Illicit financial inflows into Africa and Nigeria, according to Alhaji Shuaibu Idris, Chairman of the IoD Centre For Corporate Governance, are increasing foreign exchange issues and generating economic losses.
Idris stated that it was critical for all stakeholders to work together to address the issue and decrease the economic impact of the influx.
He made the remarks at the IoDCCG stakeholder roundtable in Lagos on ‘A public/private sector dialogue on strengthening anti-money laundering/counter-terrorist financing and curbing illicit financial flows in Nigeria and West Africa,’ which was organized by the Center for International Private Enterprise, CIPE, USA, and the Institute of Directors Centre for Corporate Governance.
Different stakeholders attended the event, which was hosted both physically and electronically, and brainstormed about the topic.
“Illicit financial flows are a matter of survival for Africa’s growth,” he remarked. Africa not only loses around 5% of its GDP each year to illicit capital flows, but the expansion of illicit financial flows also facilitates terrorist activities and insecurity in the Lake Chad region, which encompasses Nigeria and stretches into the Sahel region.”

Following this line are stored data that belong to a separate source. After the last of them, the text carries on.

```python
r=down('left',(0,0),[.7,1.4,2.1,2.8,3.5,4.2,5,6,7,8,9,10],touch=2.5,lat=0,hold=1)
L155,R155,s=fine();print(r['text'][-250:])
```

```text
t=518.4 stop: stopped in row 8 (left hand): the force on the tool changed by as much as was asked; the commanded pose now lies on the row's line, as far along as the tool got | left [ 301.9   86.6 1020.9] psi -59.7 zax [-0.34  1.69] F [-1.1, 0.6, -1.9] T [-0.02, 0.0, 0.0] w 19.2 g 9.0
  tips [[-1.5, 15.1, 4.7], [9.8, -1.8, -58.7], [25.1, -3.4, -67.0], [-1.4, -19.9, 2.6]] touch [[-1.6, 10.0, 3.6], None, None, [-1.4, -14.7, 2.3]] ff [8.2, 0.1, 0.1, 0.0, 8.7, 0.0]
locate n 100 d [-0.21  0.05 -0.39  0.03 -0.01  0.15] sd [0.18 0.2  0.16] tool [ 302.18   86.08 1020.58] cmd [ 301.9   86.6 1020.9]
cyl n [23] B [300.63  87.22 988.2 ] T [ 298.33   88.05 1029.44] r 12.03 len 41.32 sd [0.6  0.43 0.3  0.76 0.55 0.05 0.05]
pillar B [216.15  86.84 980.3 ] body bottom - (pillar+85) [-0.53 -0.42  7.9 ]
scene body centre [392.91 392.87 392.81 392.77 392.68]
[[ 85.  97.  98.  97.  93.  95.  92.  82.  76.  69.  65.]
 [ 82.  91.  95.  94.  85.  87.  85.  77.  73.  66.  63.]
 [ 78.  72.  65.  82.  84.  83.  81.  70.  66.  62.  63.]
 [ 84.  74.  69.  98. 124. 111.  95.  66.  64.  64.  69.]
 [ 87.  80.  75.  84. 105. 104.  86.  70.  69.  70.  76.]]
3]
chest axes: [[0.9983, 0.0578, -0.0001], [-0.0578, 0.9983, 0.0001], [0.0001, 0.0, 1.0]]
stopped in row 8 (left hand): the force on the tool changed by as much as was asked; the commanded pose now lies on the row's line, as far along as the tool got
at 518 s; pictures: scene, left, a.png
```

As a result, the losses in economic growth, trade opportunity, and social development are incalculable. This depletes Africa’s foreign exchange reserves, hinders efforts to increase domestic resource mobilization, reduces investment inflows, and contributes to low social development indicators such as poverty and inequality.”
The Institute of Directors Nigeria, the Securities and Exchange Commission, and the Corporate Affairs Commission collaborated on the IoDCCG, he said.